• Sergio Gomez était sous la menace d'un carton jaune
  • Il a inscrit un but magnifique lors de la victoire 3:1 contre l'Iran
  • *Il cite comme modèle et joueur préféré Andrés iniesta

Il ne doit pas être facile d'aborder un quart de finale de Coupe du Monde de la FIFA en sachant qu'un carton jaune peut vous priver de la demi-finale. Le milieu espagnol Sergio Gómez, qui connaît bien le sujet, se confie à FIFA.com.

"Je mentirais si je prétendais ne pas y avoir pensé pendant le match, mais mon jeu n'en a pas souffert", assure le meneur de jeu, auteur d'un magnifique but du gauche dans la victoire méritée des siens sur l'Iran à Kochi (3:1). "Si on y réfléchit trop, on risque de manquer un ballon ou de commettre une erreur. On peut aussi faire les choses bien et recevoir quand même un jaune, comme Lara en a fait l'expérience aujourd'hui. Le mieux est de jouer sans crainte et de rester concentré."

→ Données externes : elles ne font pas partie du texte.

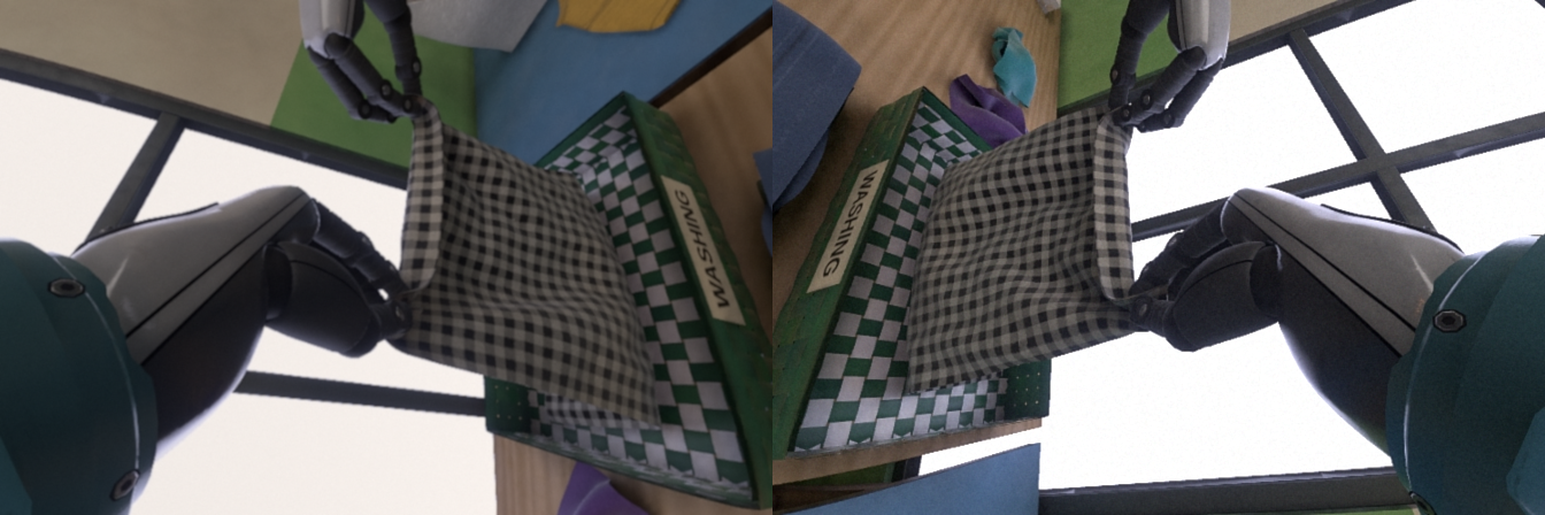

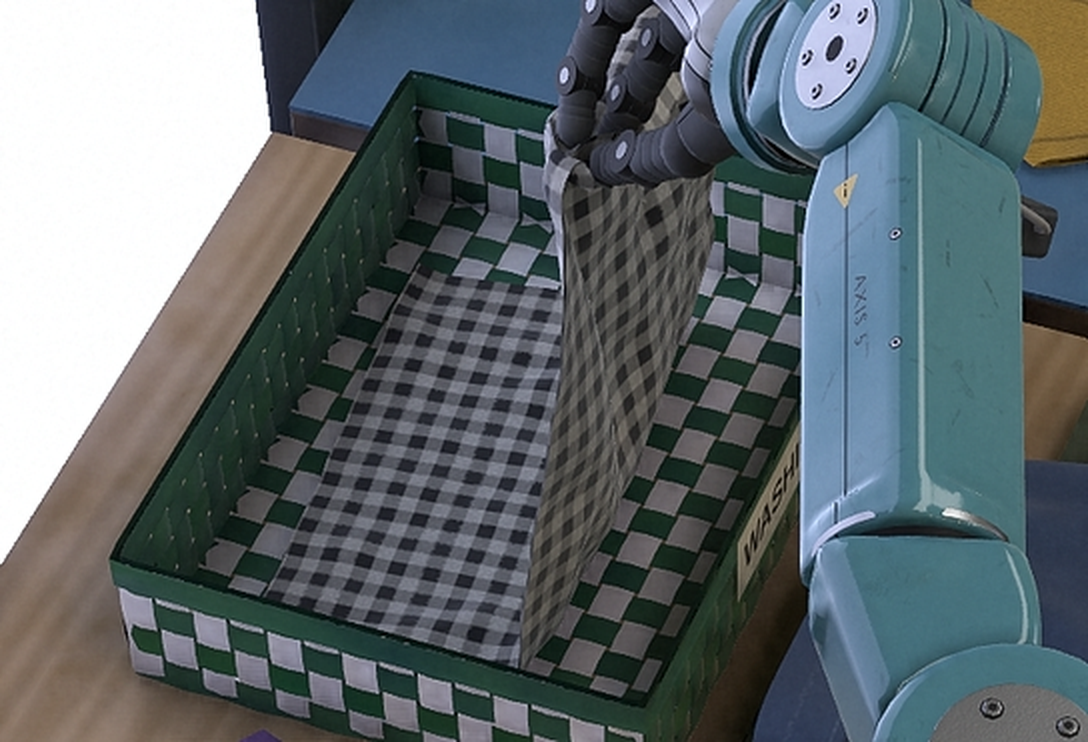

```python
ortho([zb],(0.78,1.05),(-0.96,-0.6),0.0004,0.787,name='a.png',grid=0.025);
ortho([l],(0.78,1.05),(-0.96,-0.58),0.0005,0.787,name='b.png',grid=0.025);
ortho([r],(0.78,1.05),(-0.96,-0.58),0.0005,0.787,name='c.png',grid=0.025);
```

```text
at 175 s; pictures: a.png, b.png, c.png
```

• Les statistiques de Gómez à Inde 2017
Matches : 5 | Minutes par match : 84,58
Buts : 2 | Passe décisive : 1

Gómez a évolué sur la gauche pendant la première période et une bonne partie de la seconde, avant de passer au milieu, une zone où le risque de contact est plus élevé. Bien qu'il ait dû serrer des joueurs adverses de près en plusieurs occasions, il a réussi à éviter la faute. "Même dans ces moments-là, la possibilité d'un autre avertissement ne m'a pas traversé l'esprit. Quand on est en pleine action, on ne pense qu'à s'emparer du ballon, et à rien d'autre", assure-t-il.

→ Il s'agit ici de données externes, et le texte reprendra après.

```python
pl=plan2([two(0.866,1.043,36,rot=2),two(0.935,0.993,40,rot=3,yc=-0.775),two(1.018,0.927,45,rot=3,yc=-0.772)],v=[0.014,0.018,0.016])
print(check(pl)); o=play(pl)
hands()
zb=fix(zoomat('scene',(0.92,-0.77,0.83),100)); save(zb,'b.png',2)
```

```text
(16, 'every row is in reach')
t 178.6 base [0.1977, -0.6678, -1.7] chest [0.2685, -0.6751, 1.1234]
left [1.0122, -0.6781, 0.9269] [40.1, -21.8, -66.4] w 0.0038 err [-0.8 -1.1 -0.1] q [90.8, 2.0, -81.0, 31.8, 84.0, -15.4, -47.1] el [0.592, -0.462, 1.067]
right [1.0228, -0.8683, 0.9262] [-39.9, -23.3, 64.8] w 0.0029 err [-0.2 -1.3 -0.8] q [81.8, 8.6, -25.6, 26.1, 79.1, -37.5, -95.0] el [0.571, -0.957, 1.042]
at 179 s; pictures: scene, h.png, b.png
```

Si son entraîneur Santi Denia ne lui en a pas parlé avant la rencontre, Gómez admet en avoir discuté avec ses coéquipiers. "Personne ne veut être privé d'une demi-finale de Coupe du Monde, mais nous n'y avons pas attaché beaucoup d'importance", répète-t-il.

Il affrontera le Mali, un adversaire très physique, libre de toute contrainte. "C'est un soulagement de jouer sans cette pression, mais le principal reste la victoire. Si on m'avait dit avant le quart contre l'Iran qu'il me faudrait recevoir un autre carton jaune pour assurer notre accession à la demi-finale, j'aurais accepté sans hésiter."

Le point de vue de Santi
"Je n'ai jamais abordé ce sujet avec mes joueurs, car l'expérience m'a appris qu'ils le vivent comme un surcroît de pression. Si je leur dis d'aller chercher le ballon d'une certaine façon ou de faire attention, je les stresse et c'est pire. Gómez s'en est sorti, et Lara non. C'est comme ça."

Gómez à propos de…

Son but. "Quand j'ai réceptionné le ballon, j'ai vu que j'étais seul, j'ai levé la tête et j'ai frappé. Si j'avais été marqué, j'aurais passé le ballon à un coéquipier."

 • Vous vouliez vraiment le mettre là ? "Oui, c'est là que j'ai visé, juré !" (rires)

Milieu excentré ou intérieur ? "Je jouerai là où l'entraîneur me placera. À l'extérieur, j'ai plus de champ pour courir, à l'intérieur, j'ai davantage de contact avec le ballon et de possibilités de marquer, comme aujourd'hui. Les deux positions me plaisent."

Le Mali, votre adversaire en demi-finale. "Ils sont puissants physiquement, mais nous sommes l'Espagne et nous jouerons comme l'Espagne."

Un une-deux pour conclure…

Pourquoi le football ? "Pour mon grand-père et pour mes oncles. Ils ont toujours adoré le foot. Mon grand-père m'a offert mon premier ballon."

Votre joueur préféré ? "Andrés Iniesta. C'est un grand joueur qui sait faire preuve d'humilité."